Across all chapters, this thesis reveals that obesity in Arab populations is characterized by interconnected alterations in gut-derived peptide hormones, gut microbial composition, and metabolic parameters — shaped by ethnicity, diet, lifestyle, and surgical intervention. Gut peptides, including GLP-1, GLP-2, insulin, leptin, ghrelin, PYY, and CCK, collectively reflect a hormonal milieu associated with insulin resistance, altered appetite regulation, and metabolic dysregulation. Microbial genera such as Acidaminococcus, Lachnospira, Christensenella, Alloprevotella, and others emerge as population-specific markers associated with adiposity, dietary patterns, and metabolic health. Bariatric surgery further underscores the dynamic nature of the host–microbiota–hormone axis, acting as a system-level metabolic change that triggers coordinated—but non-causal microbial and hormonal shifts accompanying metabolic improvement. Overall, the thesis indicates that universal microbial or hormonal biomarkers are insufficient; instead, context-specific, culturally grounded, and high-resolution approaches are required to understand and manage obesity in Arab populations.

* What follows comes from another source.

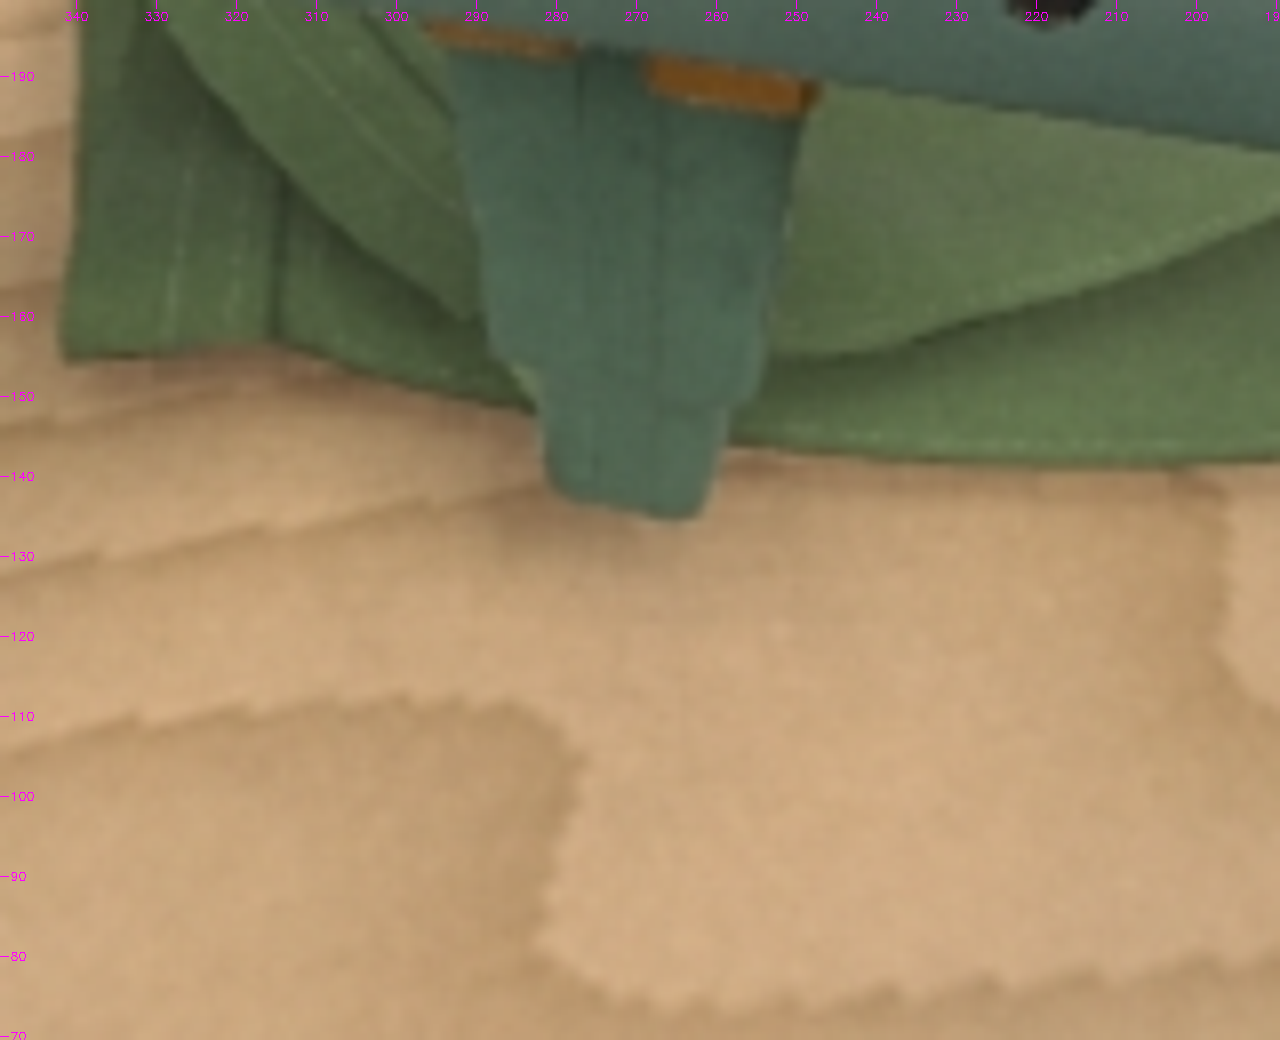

This thesis advances understanding of obesity pathophysiology in underrepresented Arab populations by providing one of the first integrated datasets, combining gut-derived peptides, gut microbiota composition, and metabolic health in Emirati and Lebanese adults. Its findings provide a basis for future investigation of personalized, microbiota-aware, and culturally adapted strategies for obesity prevention and treatment. Future research should build on these findings by conducting larger, multi-ethnic, and well-phenotyped cohort studies; employing functional microbiome analyses (metagenomics, metabolomics) to assess microbial metabolic capacity; integrating detailed dietary, lifestyle, and environmental data; evaluating long-term trajectories after interventions such as bariatric surgery or nutritional modulation; and investigating microbiota or hormone-targeted interventions in randomized controlled trials. By doing so, this body of work lays the foundation for evidence-based, context-sensitive, and equitable obesity management strategies in the Middle East, while contributing to closing gabs in global microbiome and metabolic health research. Importantly, these findings emphasize that effective obesity management in the Middle East requires moving beyond one-size-fits-all models toward culturally and biologically informed approaches.